Quando sua madre la strinse tra le braccia per la prima volta, sentì il cuore spezzarsi a metà.

“Non lo farò. Non posso farlo. Perdonami, mio Signore. Non ne ho il coraggio.”

Pesanti nubi nere invasero l’aria cancellando ogni luce dal cielo. Tuoni e fulmini squarciavano l’atmosfera, rimbombando tra i monti e provocando spaventose slavine. Il vento mugghiava come impazzito, scatenando una tormenta di neve dolorosa come aghi di ghiaccio.

Le lacrime inondarono per l’ultima volta gli occhi della giovane madre: “Già due volte ho desiderato mancare alla parola data. È colpa mia, Milord, della mia debolezza. Risparmia il villaggio, ti prego. Domani avrai ciò che desideri.”

Quelle parole erano sussurrate, ma appena vennero proferite la tempesta cessò.

 

La mattina dopo Hilda tornò sul ghiacciaio.
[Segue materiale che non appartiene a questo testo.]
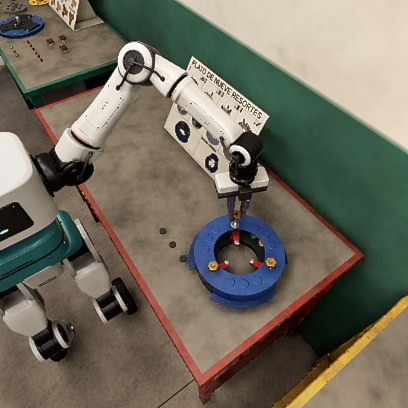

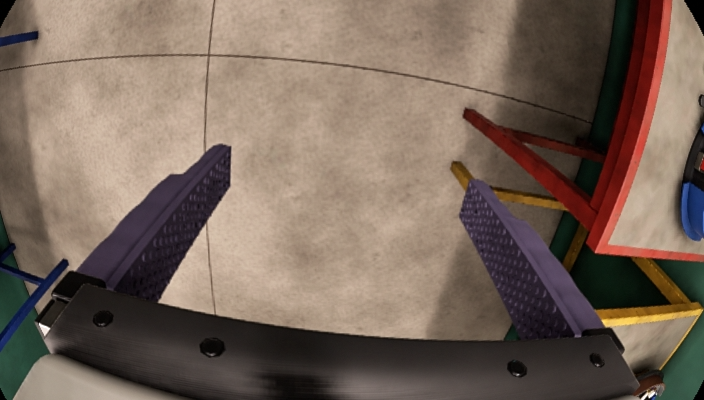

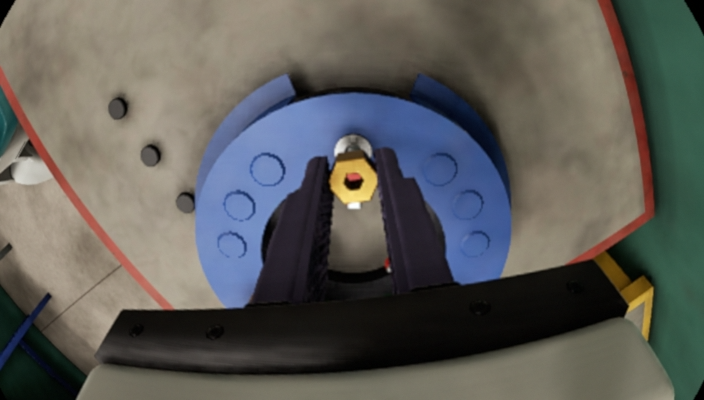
Depose la bambina, avvolta da una pesante coperta, nel luogo esatto dove aveva incontrato Lui per la prima volta. La baciò sulla fronte, le disse addio. Poi si avvicinò all’orlo del precipizio e si gettò nel gelido abbraccio dell’abisso.
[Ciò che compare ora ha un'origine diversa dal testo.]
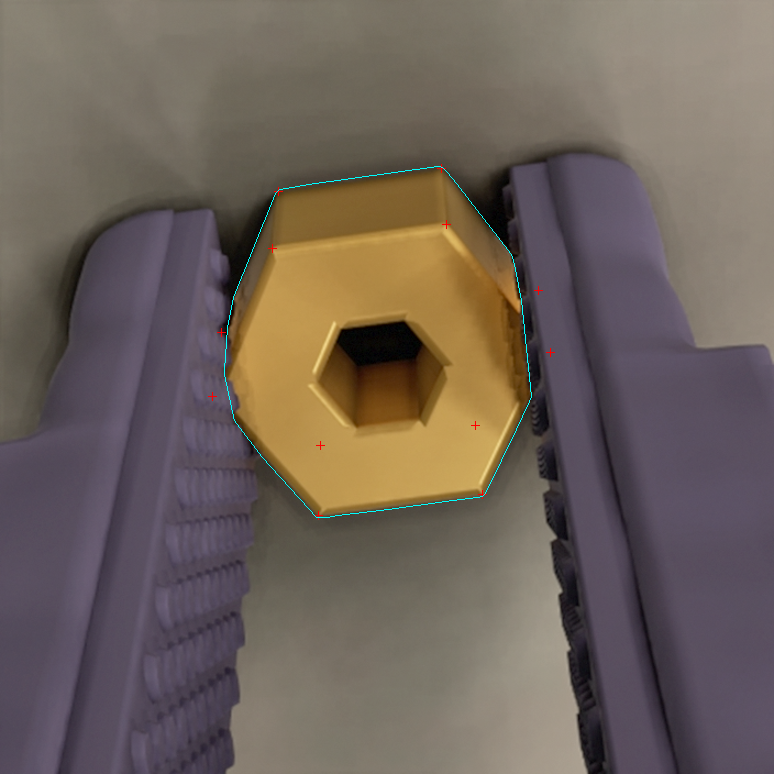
Il Cavaliere dei Ghiacci Eterni ricomparve. Smontò dal suo destriero che rimase immobile ad attenderlo. Si levò i guanti dell’armatura e infine l’elmo. I raggi del sole freddo illuminarono il suo volto senza età, facendo scintillare la brina che gli imperlava eternamente i morbidi capelli neri dai riflessi blu.

Gli occhi azzurri come il ghiaccio di Dynast Graushella riflessero nelle loro infinite sfaccettature cristalline l’immagine della neonata e sulle sue labbra inflessibili si dipinse per la prima volta un sorriso. Il Re Supremo del Nord raccolse gentilmente la bambina e la cullò tra le sue braccia:

“Tu diverrai il mio general; il tuo nome è Shella.”